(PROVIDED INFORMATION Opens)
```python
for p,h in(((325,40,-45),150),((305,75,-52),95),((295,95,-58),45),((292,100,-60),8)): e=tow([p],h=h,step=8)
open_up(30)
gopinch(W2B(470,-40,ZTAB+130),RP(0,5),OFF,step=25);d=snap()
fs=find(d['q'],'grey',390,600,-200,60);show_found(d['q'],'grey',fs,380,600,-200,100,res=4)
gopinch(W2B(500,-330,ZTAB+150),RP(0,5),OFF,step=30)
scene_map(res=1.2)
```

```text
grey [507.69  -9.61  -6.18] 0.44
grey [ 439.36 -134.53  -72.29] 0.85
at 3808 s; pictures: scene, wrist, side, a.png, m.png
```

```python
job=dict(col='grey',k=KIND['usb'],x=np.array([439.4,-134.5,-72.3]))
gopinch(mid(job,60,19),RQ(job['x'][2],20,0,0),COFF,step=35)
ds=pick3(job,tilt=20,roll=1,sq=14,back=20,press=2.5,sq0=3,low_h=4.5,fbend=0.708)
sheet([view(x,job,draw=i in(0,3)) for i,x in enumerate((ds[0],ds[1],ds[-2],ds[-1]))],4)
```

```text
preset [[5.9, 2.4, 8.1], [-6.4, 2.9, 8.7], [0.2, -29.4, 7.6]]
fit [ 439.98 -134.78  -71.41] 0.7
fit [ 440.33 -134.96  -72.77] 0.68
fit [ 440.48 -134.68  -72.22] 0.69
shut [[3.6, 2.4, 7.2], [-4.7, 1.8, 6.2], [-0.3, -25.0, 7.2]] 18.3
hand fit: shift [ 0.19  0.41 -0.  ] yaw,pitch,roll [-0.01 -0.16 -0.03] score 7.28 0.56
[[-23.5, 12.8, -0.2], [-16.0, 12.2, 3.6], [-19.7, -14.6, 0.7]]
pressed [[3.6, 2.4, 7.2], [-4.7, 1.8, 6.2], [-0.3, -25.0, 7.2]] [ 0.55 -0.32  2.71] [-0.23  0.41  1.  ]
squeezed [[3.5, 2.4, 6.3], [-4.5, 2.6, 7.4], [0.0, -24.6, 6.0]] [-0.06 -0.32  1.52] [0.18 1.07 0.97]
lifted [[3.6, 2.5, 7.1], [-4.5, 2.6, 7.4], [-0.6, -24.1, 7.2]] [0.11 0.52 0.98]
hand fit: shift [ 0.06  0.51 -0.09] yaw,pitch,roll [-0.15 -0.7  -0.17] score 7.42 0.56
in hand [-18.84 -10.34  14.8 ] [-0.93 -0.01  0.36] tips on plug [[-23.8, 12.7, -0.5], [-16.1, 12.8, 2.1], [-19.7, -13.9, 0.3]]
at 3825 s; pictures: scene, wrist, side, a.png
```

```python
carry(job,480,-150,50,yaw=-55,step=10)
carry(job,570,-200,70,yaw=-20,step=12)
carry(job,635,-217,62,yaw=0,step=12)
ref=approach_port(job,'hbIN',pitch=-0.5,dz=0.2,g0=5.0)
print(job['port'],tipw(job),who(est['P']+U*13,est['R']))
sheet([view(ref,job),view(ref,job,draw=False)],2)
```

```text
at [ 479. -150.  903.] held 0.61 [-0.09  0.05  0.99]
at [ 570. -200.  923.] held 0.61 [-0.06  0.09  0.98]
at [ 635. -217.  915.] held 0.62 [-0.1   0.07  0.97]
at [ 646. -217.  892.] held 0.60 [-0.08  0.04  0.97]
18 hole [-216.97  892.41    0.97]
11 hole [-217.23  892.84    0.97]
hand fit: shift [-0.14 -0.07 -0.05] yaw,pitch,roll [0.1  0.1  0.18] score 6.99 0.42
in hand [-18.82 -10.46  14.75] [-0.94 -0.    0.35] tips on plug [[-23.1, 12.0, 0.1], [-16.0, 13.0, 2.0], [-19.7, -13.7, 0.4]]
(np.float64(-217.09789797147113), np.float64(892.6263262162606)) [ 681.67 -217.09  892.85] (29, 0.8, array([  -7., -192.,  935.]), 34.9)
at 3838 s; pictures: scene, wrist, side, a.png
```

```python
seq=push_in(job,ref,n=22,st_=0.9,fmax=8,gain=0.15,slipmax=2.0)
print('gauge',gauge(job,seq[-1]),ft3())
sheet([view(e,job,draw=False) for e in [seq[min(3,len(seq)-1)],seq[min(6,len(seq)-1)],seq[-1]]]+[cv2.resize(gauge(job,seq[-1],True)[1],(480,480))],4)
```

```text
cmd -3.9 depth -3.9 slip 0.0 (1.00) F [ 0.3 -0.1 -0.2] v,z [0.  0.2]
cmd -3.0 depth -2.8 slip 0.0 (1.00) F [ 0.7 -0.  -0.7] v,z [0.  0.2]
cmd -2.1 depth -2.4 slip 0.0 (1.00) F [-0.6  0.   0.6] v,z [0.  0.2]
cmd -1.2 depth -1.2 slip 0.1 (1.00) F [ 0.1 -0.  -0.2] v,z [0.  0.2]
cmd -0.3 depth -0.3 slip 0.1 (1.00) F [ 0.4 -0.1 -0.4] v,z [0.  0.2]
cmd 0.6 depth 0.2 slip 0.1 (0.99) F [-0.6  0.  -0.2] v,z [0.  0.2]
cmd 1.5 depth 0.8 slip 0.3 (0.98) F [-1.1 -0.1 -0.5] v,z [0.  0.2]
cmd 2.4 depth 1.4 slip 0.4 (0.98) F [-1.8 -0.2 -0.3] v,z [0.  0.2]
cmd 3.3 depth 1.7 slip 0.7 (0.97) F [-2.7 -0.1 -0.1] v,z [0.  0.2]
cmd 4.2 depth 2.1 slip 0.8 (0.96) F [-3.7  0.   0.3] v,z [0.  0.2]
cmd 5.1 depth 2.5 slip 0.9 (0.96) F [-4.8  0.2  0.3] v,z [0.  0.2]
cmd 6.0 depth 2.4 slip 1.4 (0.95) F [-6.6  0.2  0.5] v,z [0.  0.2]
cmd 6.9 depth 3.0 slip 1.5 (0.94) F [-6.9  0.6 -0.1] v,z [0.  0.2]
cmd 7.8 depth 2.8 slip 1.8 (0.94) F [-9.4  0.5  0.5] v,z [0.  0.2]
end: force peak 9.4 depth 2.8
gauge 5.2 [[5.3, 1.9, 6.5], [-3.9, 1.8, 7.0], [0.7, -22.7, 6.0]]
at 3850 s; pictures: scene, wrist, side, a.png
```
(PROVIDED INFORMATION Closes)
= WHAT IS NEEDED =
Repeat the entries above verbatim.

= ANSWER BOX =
```python
for p,h in(((325,40,-45),150),((305,75,-52),95),((295,95,-58),45),((292,100,-60),8)): e=tow([p],h=h,step=8)
open_up(30)
gopinch(W2B(470,-40,ZTAB+130),RP(0,5),OFF,step=25);d=snap()
fs=find(d['q'],'grey',390,600,-200,60);show_found(d['q'],'grey',fs,380,600,-200,100,res=4)
gopinch(W2B(500,-330,ZTAB+150),RP(0,5),OFF,step=30)
scene_map(res=1.2)
```

```text
grey [507.69  -9.61  -6.18] 0.44
grey [ 439.36 -134.53  -72.29] 0.85
at 3808 s; pictures: scene, wrist, side, a.png, m.png
```

```python
job=dict(col='grey',k=KIND['usb'],x=np.array([439.4,-134.5,-72.3]))
gopinch(mid(job,60,19),RQ(job['x'][2],20,0,0),COFF,step=35)
ds=pick3(job,tilt=20,roll=1,sq=14,back=20,press=2.5,sq0=3,low_h=4.5,fbend=0.708)
sheet([view(x,job,draw=i in(0,3)) for i,x in enumerate((ds[0],ds[1],ds[-2],ds[-1]))],4)
```

```text
preset [[5.9, 2.4, 8.1], [-6.4, 2.9, 8.7], [0.2, -29.4, 7.6]]
fit [ 439.98 -134.78  -71.41] 0.7
fit [ 440.33 -134.96  -72.77] 0.68
fit [ 440.48 -134.68  -72.22] 0.69
shut [[3.6, 2.4, 7.2], [-4.7, 1.8, 6.2], [-0.3, -25.0, 7.2]] 18.3
hand fit: shift [ 0.19  0.41 -0.  ] yaw,pitch,roll [-0.01 -0.16 -0.03] score 7.28 0.56
[[-23.5, 12.8, -0.2], [-16.0, 12.2, 3.6], [-19.7, -14.6, 0.7]]
pressed [[3.6, 2.4, 7.2], [-4.7, 1.8, 6.2], [-0.3, -25.0, 7.2]] [ 0.55 -0.32  2.71] [-0.23  0.41  1.  ]
squeezed [[3.5, 2.4, 6.3], [-4.5, 2.6, 7.4], [0.0, -24.6, 6.0]] [-0.06 -0.32  1.52] [0.18 1.07 0.97]
lifted [[3.6, 2.5, 7.1], [-4.5, 2.6, 7.4], [-0.6, -24.1, 7.2]] [0.11 0.52 0.98]
hand fit: shift [ 0.06  0.51 -0.09] yaw,pitch,roll [-0.15 -0.7  -0.17] score 7.42 0.56
in hand [-18.84 -10.34  14.8 ] [-0.93 -0.01  0.36] tips on plug [[-23.8, 12.7, -0.5], [-16.1, 12.8, 2.1], [-19.7, -13.9, 0.3]]
at 3825 s; pictures: scene, wrist, side, a.png
```

```python
carry(job,480,-150,50,yaw=-55,step=10)
carry(job,570,-200,70,yaw=-20,step=12)
carry(job,635,-217,62,yaw=0,step=12)
ref=approach_port(job,'hbIN',pitch=-0.5,dz=0.2,g0=5.0)
print(job['port'],tipw(job),who(est['P']+U*13,est['R']))
sheet([view(ref,job),view(ref,job,draw=False)],2)
```

```text
at [ 479. -150.  903.] held 0.61 [-0.09  0.05  0.99]
at [ 570. -200.  923.] held 0.61 [-0.06  0.09  0.98]
at [ 635. -217.  915.] held 0.62 [-0.1   0.07  0.97]
at [ 646. -217.  892.] held 0.60 [-0.08  0.04  0.97]
18 hole [-216.97  892.41    0.97]
11 hole [-217.23  892.84    0.97]
hand fit: shift [-0.14 -0.07 -0.05] yaw,pitch,roll [0.1  0.1  0.18] score 6.99 0.42
in hand [-18.82 -10.46  14.75] [-0.94 -0.    0.35] tips on plug [[-23.1, 12.0, 0.1], [-16.0, 13.0, 2.0], [-19.7, -13.7, 0.4]]
(np.float64(-217.09789797147113), np.float64(892.6263262162606)) [ 681.67 -217.09  892.85] (29, 0.8, array([  -7., -192.,  935.]), 34.9)
at 3838 s; pictures: scene, wrist, side, a.png
```

```python
seq=push_in(job,ref,n=22,st_=0.9,fmax=8,gain=0.15,slipmax=2.0)
print('gauge',gauge(job,seq[-1]),ft3())
sheet([view(e,job,draw=False) for e in [seq[min(3,len(seq)-1)],seq[min(6,len(seq)-1)],seq[-1]]]+[cv2.resize(gauge(job,seq[-1],True)[1],(480,480))],4)
```

```text
cmd -3.9 depth -3.9 slip 0.0 (1.00) F [ 0.3 -0.1 -0.2] v,z [0.  0.2]
cmd -3.0 depth -2.8 slip 0.0 (1.00) F [ 0.7 -0.  -0.7] v,z [0.  0.2]
cmd -2.1 depth -2.4 slip 0.0 (1.00) F [-0.6  0.   0.6] v,z [0.  0.2]
cmd -1.2 depth -1.2 slip 0.1 (1.00) F [ 0.1 -0.  -0.2] v,z [0.  0.2]
cmd -0.3 depth -0.3 slip 0.1 (1.00) F [ 0.4 -0.1 -0.4] v,z [0.  0.2]
cmd 0.6 depth 0.2 slip 0.1 (0.99) F [-0.6  0.  -0.2] v,z [0.  0.2]
cmd 1.5 depth 0.8 slip 0.3 (0.98) F [-1.1 -0.1 -0.5] v,z [0.  0.2]
cmd 2.4 depth 1.4 slip 0.4 (0.98) F [-1.8 -0.2 -0.3] v,z [0.  0.2]
cmd 3.3 depth 1.7 slip 0.7 (0.97) F [-2.7 -0.1 -0.1] v,z [0.  0.2]
cmd 4.2 depth 2.1 slip 0.8 (0.96) F [-3.7  0.   0.3] v,z [0.  0.2]
cmd 5.1 depth 2.5 slip 0.9 (0.96) F [-4.8  0.2  0.3] v,z [0.  0.2]
cmd 6.0 depth 2.4 slip 1.4 (0.95) F [-6.6  0.2  0.5] v,z [0.  0.2]
cmd 6.9 depth 3.0 slip 1.5 (0.94) F [-6.9  0.6 -0.1] v,z [0.  0.2]
cmd 7.8 depth 2.8 slip 1.8 (0.94) F [-9.4  0.5  0.5] v,z [0.  0.2]
end: force peak 9.4 depth 2.8
gauge 5.2 [[5.3, 1.9, 6.5], [-3.9, 1.8, 7.0], [0.7, -22.7, 6.0]]
at 3850 s; pictures: scene, wrist, side, a.png
```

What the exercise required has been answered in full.